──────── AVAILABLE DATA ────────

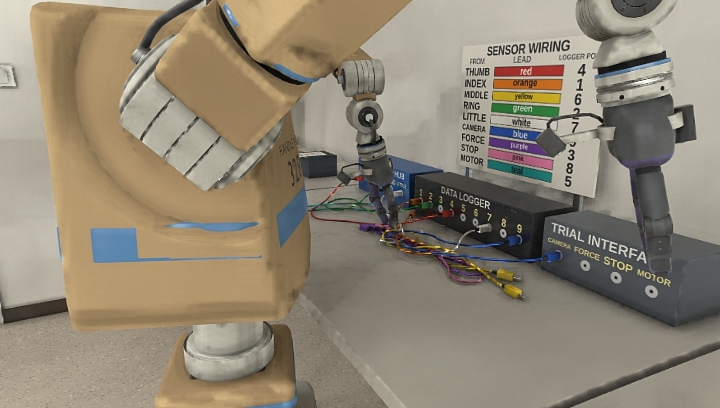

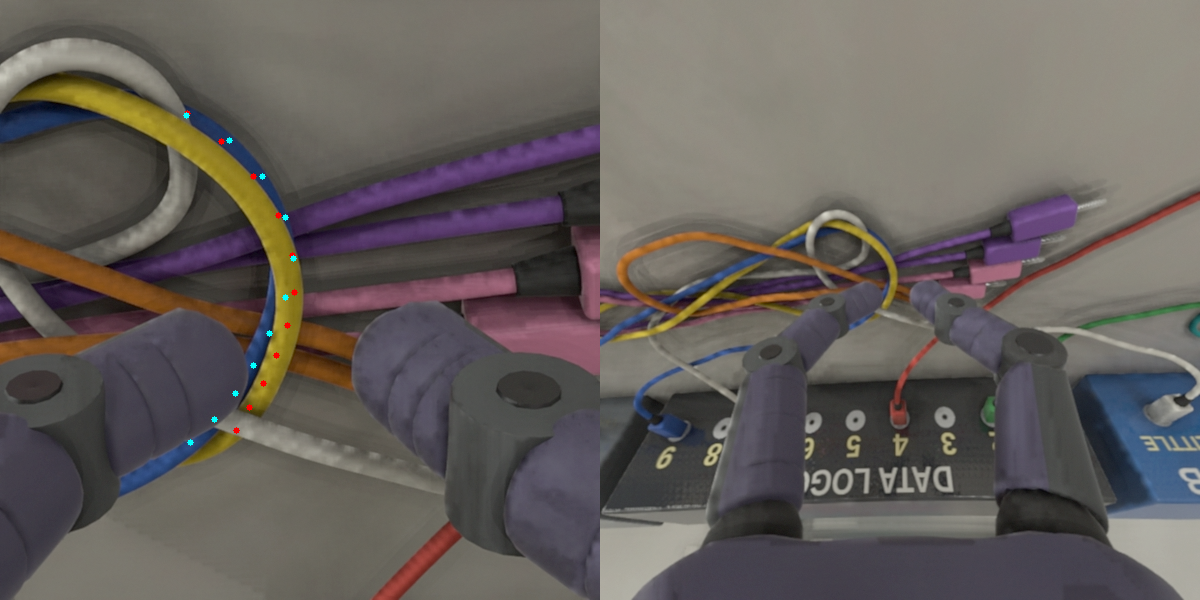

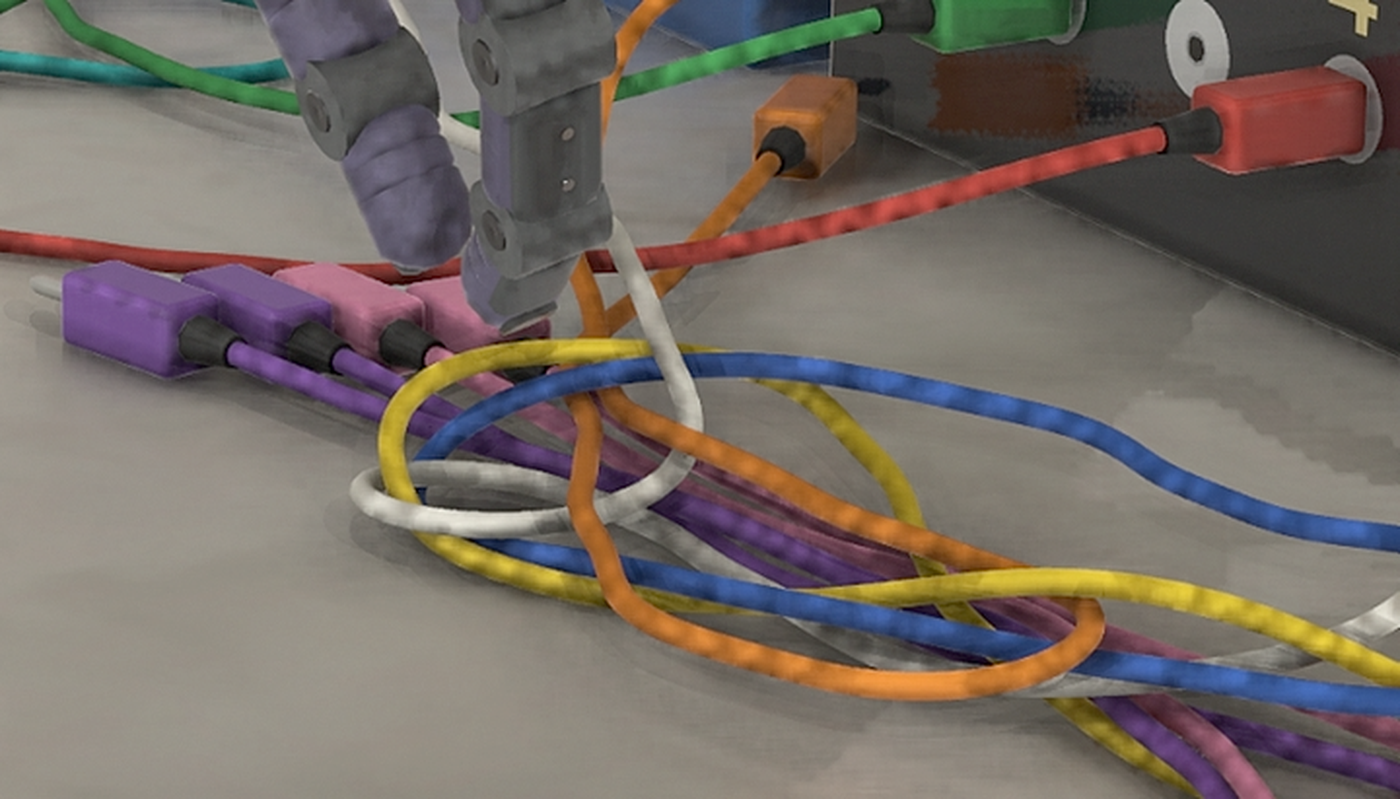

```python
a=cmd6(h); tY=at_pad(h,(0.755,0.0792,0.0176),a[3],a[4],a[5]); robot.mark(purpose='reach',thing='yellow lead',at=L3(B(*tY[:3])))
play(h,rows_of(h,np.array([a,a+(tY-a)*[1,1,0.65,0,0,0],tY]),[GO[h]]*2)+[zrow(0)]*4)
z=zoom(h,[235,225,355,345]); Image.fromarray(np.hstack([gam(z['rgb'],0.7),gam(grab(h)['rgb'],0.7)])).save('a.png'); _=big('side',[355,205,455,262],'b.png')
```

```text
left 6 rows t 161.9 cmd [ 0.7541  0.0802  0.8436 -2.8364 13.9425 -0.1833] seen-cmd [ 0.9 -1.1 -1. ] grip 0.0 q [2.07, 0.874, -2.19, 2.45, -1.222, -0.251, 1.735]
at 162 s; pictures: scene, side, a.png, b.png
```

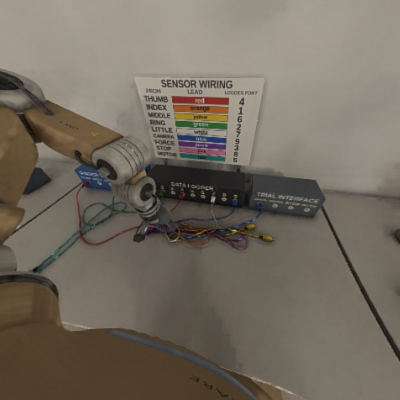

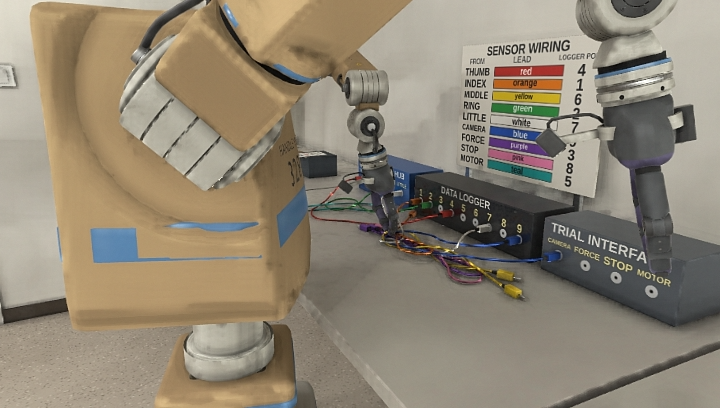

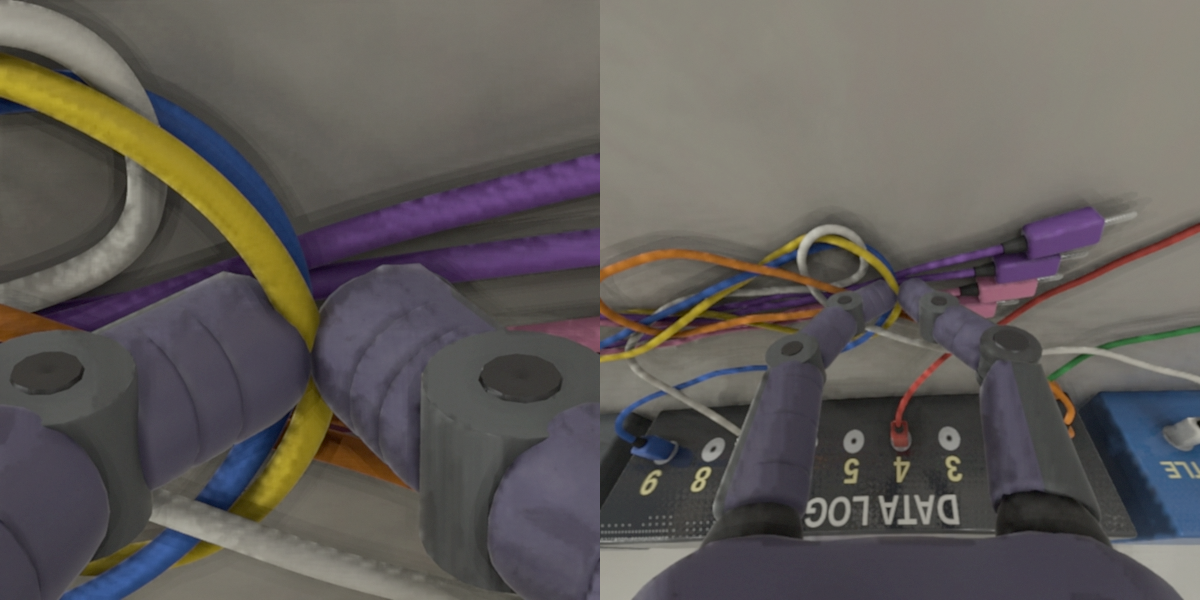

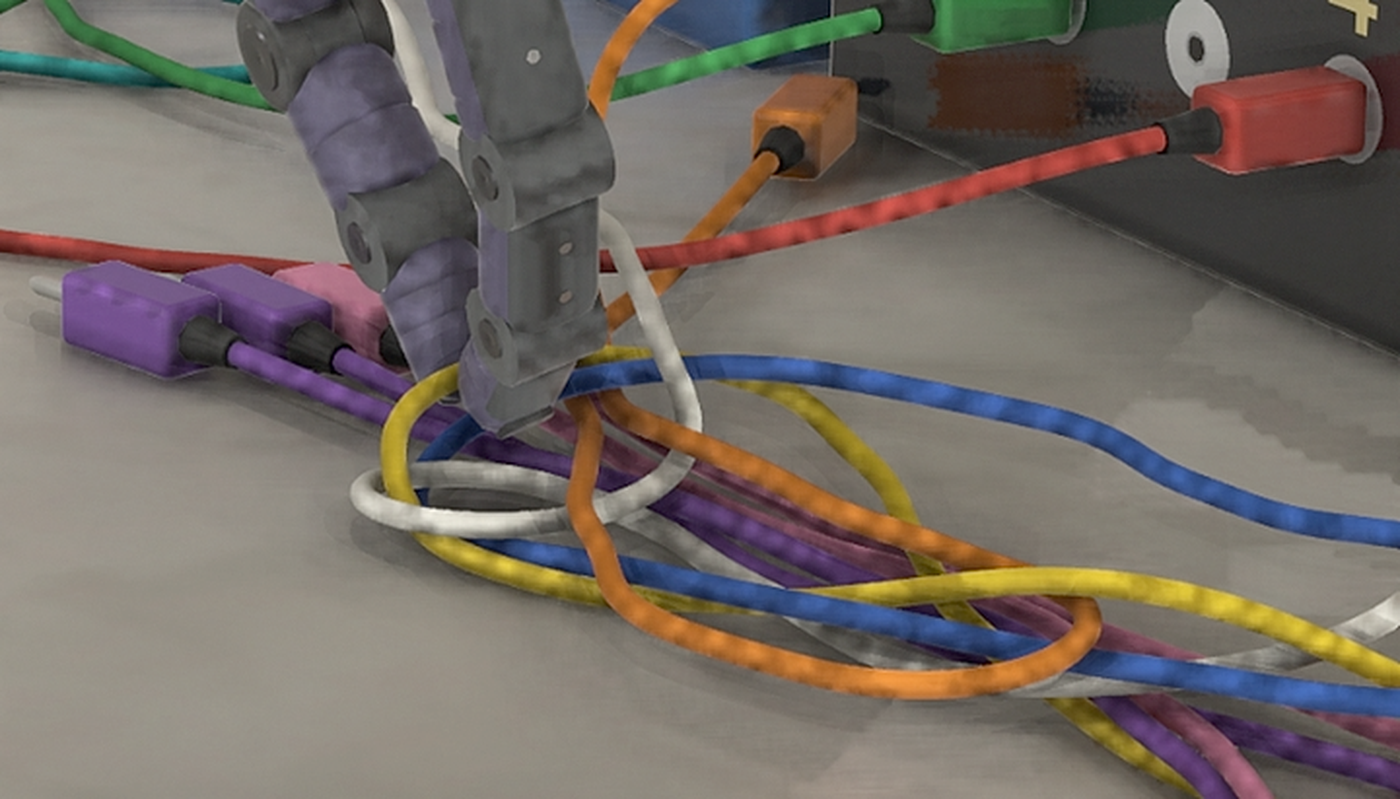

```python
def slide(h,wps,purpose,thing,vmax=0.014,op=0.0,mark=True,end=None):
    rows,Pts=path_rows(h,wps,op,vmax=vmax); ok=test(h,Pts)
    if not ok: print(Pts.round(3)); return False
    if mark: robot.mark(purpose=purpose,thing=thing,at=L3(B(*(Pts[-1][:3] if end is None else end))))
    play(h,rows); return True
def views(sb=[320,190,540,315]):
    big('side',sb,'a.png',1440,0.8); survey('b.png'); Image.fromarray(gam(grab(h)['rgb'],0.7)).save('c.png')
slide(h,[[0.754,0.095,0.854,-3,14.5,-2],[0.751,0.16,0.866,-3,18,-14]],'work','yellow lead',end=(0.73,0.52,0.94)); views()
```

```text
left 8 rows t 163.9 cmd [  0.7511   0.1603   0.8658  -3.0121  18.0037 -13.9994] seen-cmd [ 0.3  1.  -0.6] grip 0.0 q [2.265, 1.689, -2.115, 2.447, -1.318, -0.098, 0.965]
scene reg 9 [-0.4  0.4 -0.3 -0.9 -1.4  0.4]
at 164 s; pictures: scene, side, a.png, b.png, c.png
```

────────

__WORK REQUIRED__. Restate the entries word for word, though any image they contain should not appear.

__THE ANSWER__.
```python
a=cmd6(h); tY=at_pad(h,(0.755,0.0792,0.0176),a[3],a[4],a[5]); robot.mark(purpose='reach',thing='yellow lead',at=L3(B(*tY[:3])))
play(h,rows_of(h,np.array([a,a+(tY-a)*[1,1,0.65,0,0,0],tY]),[GO[h]]*2)+[zrow(0)]*4)
z=zoom(h,[235,225,355,345]); Image.fromarray(np.hstack([gam(z['rgb'],0.7),gam(grab(h)['rgb'],0.7)])).save('a.png'); _=big('side',[355,205,455,262],'b.png')
```

```text
left 6 rows t 161.9 cmd [ 0.7541  0.0802  0.8436 -2.8364 13.9425 -0.1833] seen-cmd [ 0.9 -1.1 -1. ] grip 0.0 q [2.07, 0.874, -2.19, 2.45, -1.222, -0.251, 1.735]
at 162 s; pictures: scene, side, a.png, b.png
```





```python
def slide(h,wps,purpose,thing,vmax=0.014,op=0.0,mark=True,end=None):
    rows,Pts=path_rows(h,wps,op,vmax=vmax); ok=test(h,Pts)
    if not ok: print(Pts.round(3)); return False
    if mark: robot.mark(purpose=purpose,thing=thing,at=L3(B(*(Pts[-1][:3] if end is None else end))))
    play(h,rows); return True
def views(sb=[320,190,540,315]):
    big('side',sb,'a.png',1440,0.8); survey('b.png'); Image.fromarray(gam(grab(h)['rgb'],0.7)).save('c.png')
slide(h,[[0.754,0.095,0.854,-3,14.5,-2],[0.751,0.16,0.866,-3,18,-14]],'work','yellow lead',end=(0.73,0.52,0.94)); views()
```

```text
left 8 rows t 163.9 cmd [  0.7511   0.1603   0.8658  -3.0121  18.0037 -13.9994] seen-cmd [ 0.3  1.  -0.6] grip 0.0 q [2.265, 1.689, -2.115, 2.447, -1.318, -0.098, 0.965]
scene reg 9 [-0.4  0.4 -0.3 -0.9 -1.4  0.4]
at 164 s; pictures: scene, side, a.png, b.png, c.png
```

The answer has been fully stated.